The American Public Power Association (APPA), too, recently said “…wholesale electric markets are not really markets in the traditional sense,” and there are “potential problems with the markets that require vigilant oversight”…“that have arisen, and remain, because of a lack of sufficient FERC oversight.”
FERC itself, in a March 2023 open monthly meeting, noted criticisms of PJM’s and ISO-NEs capacity market operations, as well as those of NYISO and Midcontinent ISO, by their respective Independent Market Monitors (IMMs). This past January, in a move that received scathing criticism from the PJM Power Providers Group (P3), PJM held its schedule capacity auction from December 7 to December 13, 2022, but rather than release results as soon as possible after. “PJM has possessed—but refused to post—the final results of that Tariff-dictated process since December 19, 2022.” Basically, P3 was saying that once PJM had the auction results in hand, but it didn’t like them, so it delayed releasing them while it moved to retroactively change and take a Mulligan: “retroactive ratemaking.” And that’s after a three-year auction delay in 2018 during which PJM had to contend with FERC’s June 2018 ruling that found PJM’s Minimum Offer Price Rule (MOPR) unfairly suppressed capacity prices. PJM recently announced another capacity auction delay around resource adequacy concerns, following last December’s Winter Storm Elliott, and the need to modify its market design to compensate. But one observer believes that PJM’s proposed solution to resource adequacy shortfalls would actually make the problem worse.
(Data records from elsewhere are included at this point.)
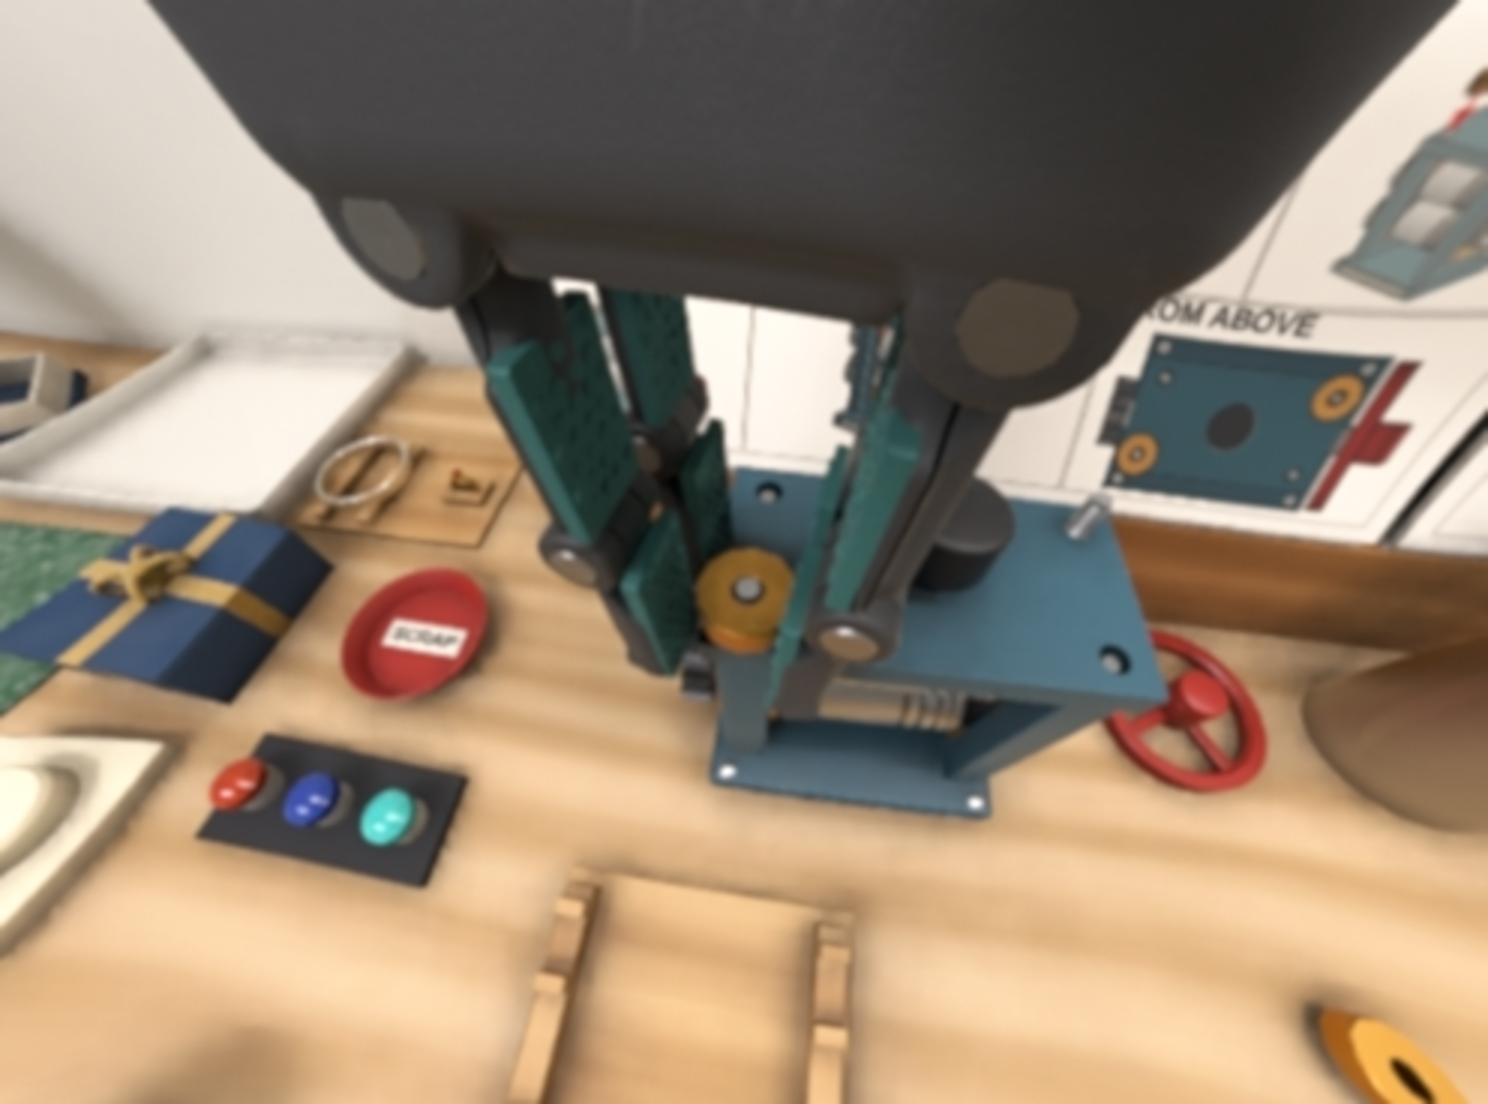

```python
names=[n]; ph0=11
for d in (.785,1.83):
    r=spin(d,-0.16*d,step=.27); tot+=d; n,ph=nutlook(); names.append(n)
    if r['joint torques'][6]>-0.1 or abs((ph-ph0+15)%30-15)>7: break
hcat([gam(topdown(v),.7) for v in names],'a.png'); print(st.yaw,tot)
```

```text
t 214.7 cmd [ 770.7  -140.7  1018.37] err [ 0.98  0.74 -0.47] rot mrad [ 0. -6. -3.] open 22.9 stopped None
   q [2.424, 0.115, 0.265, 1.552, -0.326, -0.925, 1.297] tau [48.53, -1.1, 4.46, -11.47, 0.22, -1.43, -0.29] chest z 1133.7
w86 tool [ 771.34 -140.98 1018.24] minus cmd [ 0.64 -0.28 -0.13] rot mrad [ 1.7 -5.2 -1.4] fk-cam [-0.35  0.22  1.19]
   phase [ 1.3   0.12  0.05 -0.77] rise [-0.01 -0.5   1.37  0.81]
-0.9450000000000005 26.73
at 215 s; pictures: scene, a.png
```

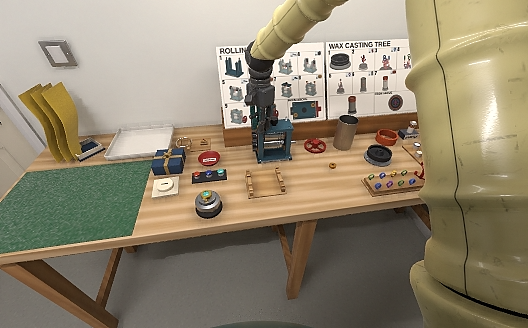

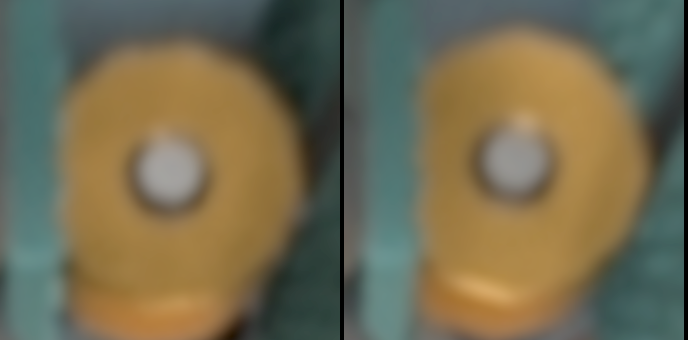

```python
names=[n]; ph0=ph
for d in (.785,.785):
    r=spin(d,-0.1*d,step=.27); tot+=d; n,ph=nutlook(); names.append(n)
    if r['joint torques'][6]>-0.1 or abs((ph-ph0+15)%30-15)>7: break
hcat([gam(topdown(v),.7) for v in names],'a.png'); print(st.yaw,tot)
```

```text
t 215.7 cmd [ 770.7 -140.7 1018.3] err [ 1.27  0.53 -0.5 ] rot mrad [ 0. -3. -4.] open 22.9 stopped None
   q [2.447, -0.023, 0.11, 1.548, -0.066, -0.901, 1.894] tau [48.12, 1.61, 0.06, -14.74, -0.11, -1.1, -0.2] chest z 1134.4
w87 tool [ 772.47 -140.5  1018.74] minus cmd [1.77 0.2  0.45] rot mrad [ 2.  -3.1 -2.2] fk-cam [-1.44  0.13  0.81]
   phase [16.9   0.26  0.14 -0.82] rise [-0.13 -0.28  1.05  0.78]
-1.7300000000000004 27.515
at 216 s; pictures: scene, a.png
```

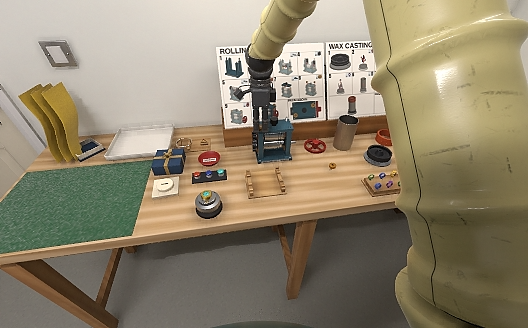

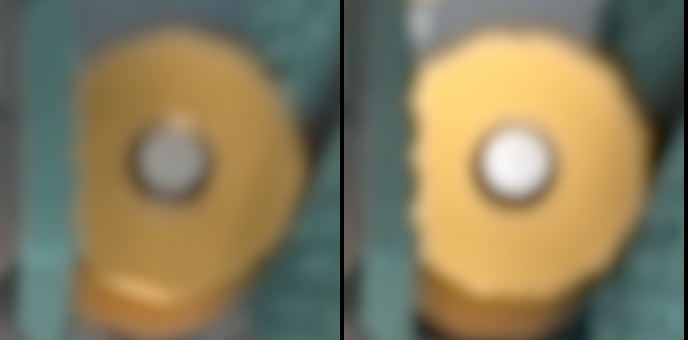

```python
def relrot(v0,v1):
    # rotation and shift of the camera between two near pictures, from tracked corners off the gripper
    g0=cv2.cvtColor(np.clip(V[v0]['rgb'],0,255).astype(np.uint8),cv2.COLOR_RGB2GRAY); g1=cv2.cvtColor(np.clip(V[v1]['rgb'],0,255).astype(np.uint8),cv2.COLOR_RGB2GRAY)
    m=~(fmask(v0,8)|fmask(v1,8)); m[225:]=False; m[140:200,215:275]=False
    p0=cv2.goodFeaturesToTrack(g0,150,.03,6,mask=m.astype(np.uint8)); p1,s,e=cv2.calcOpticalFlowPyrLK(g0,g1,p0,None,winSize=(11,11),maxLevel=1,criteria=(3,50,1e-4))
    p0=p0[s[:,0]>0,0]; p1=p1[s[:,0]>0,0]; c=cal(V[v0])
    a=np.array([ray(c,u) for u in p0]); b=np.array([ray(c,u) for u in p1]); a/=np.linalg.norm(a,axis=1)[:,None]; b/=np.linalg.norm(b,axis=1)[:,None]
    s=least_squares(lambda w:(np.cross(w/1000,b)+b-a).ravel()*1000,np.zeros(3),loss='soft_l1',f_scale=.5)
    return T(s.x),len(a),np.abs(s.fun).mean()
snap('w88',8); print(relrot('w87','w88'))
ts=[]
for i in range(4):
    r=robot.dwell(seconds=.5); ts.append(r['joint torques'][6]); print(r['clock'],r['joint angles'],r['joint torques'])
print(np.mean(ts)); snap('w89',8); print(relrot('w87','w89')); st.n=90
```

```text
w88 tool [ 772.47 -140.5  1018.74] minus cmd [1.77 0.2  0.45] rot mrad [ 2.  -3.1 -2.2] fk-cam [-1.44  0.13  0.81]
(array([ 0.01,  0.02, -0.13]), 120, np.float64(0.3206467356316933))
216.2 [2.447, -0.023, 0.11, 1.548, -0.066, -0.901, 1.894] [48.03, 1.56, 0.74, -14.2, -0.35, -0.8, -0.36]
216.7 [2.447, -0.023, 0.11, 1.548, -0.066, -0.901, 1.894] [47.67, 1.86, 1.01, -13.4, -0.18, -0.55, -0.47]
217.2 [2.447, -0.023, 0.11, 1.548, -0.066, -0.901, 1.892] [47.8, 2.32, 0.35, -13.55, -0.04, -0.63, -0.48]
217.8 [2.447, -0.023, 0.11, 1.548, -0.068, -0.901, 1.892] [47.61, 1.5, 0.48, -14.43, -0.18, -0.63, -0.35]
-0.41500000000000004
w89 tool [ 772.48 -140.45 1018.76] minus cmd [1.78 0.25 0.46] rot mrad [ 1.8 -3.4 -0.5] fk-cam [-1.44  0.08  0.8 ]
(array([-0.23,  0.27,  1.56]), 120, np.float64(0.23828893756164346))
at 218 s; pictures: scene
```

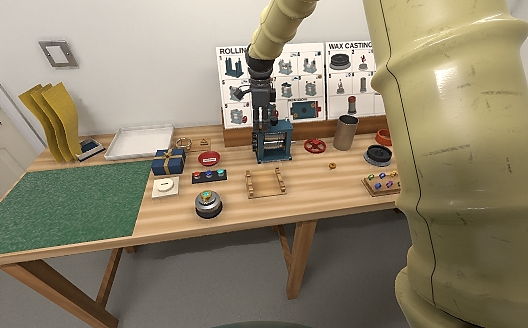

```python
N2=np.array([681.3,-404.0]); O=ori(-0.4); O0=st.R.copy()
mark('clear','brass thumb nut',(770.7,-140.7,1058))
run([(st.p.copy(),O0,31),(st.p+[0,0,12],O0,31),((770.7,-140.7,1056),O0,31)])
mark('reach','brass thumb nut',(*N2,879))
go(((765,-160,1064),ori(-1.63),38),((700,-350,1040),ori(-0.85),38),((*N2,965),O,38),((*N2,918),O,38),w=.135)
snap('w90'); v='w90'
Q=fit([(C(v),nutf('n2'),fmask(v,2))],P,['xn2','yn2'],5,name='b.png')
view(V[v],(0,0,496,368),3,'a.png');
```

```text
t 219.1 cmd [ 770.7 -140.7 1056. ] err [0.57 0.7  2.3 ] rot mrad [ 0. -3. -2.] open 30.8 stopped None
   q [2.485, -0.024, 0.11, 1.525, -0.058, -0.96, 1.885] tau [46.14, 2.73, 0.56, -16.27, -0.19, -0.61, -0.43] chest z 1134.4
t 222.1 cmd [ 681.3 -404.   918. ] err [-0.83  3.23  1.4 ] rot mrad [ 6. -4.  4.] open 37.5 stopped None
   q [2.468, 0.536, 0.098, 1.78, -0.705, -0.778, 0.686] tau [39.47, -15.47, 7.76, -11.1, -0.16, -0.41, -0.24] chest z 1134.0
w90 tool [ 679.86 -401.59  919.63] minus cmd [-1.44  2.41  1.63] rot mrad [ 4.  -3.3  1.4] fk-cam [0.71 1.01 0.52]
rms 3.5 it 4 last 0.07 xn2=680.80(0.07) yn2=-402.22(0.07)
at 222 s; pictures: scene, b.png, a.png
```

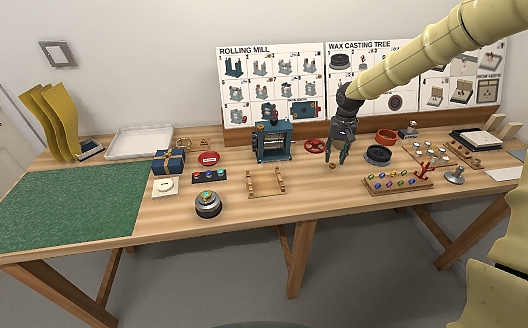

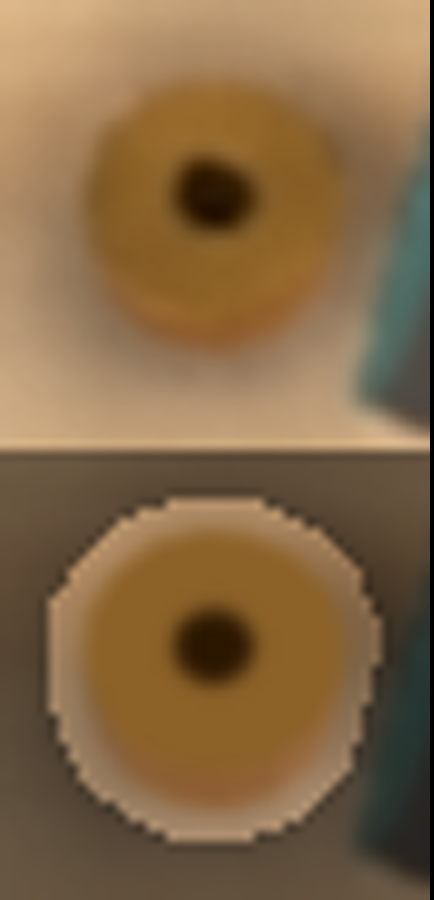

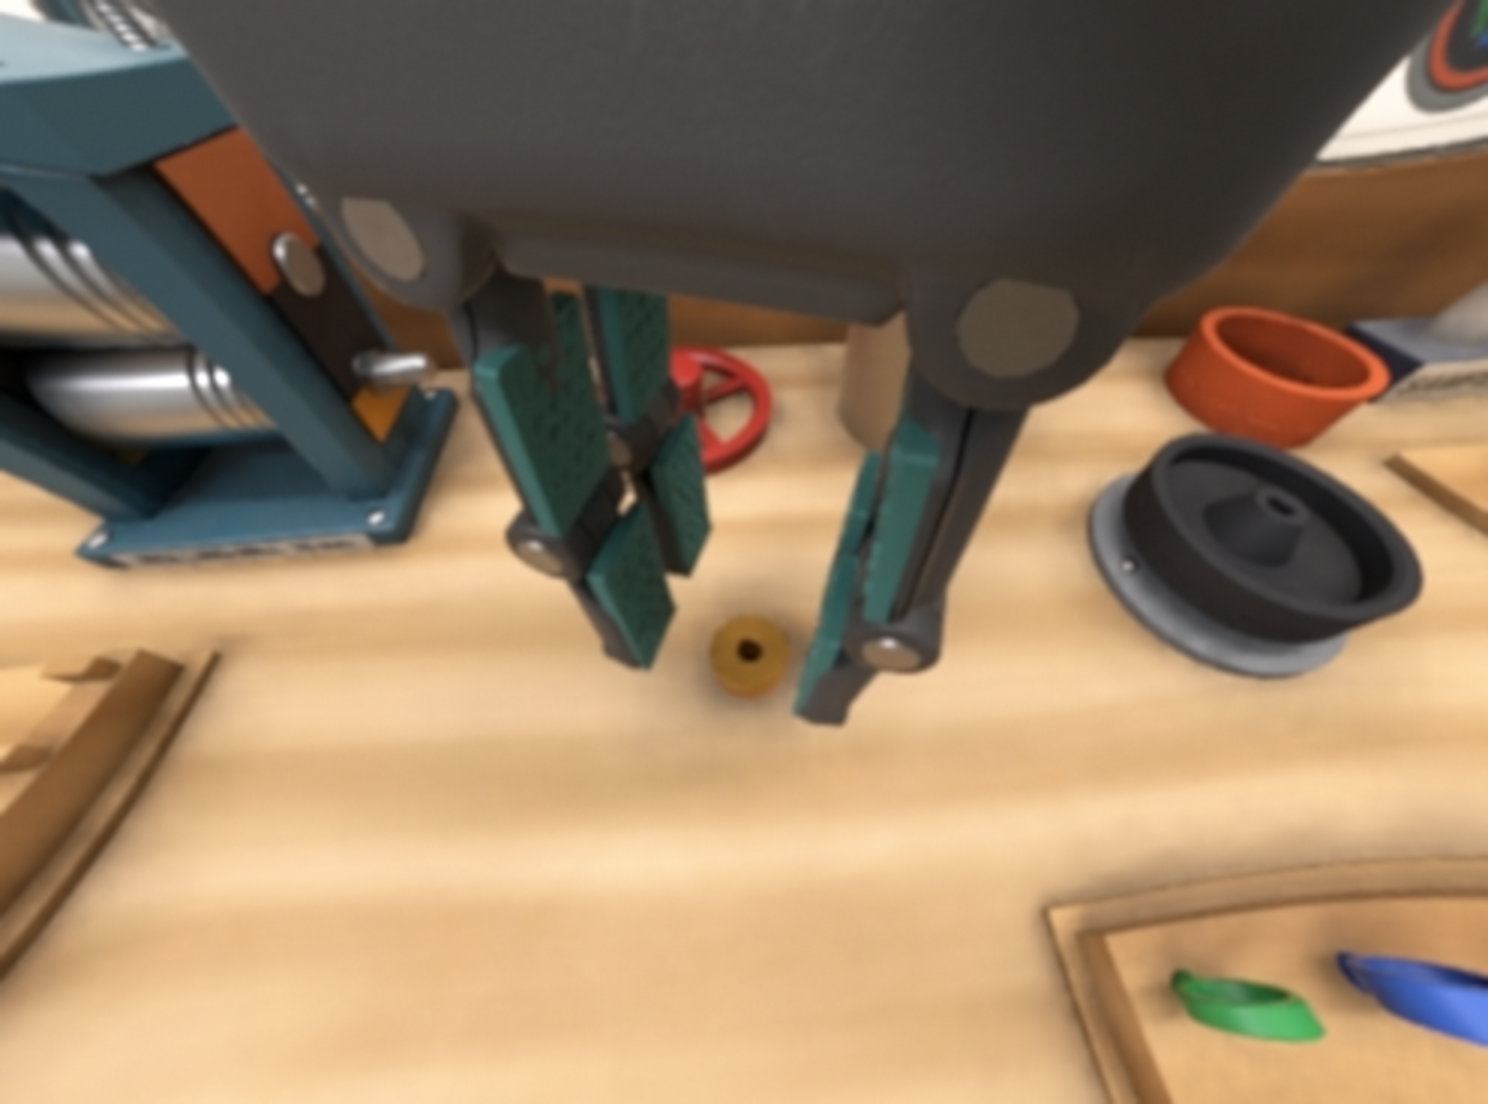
All of this is taking place under a Biden Administration that promises to use the Infrastructure Investment and Jobs Act and the Inflation Reduction Act to fund and build new renewable generation and transmission projects designed to move clean energy from the boondocks to population-dense cities and ex-urbs. This, while dealing with unprecedented 1000-year floods, wildfires, unusually powerful hurricanes, and deadly tornadoes that collectively wreak havoc on what is still mostly a “sticks-and-wires” grid infrastructure.
Determining the benefits—and hazards—of organized RTO/ISO energy markets must consider state-subsidized generation, massive interconnection queue backlogs, interregional transmission challenges, controversial cost allocation, FERC and state PUC oversight, renewables integration hurdles, poor system flexibility, and growing ratepayer burdens. As the nation’s energy leadership grapples with these issues, their decision may determine in large part whether vast numbers of Americans enjoy a cleaner environment and access to reliable electricity at fair and reasonable rates.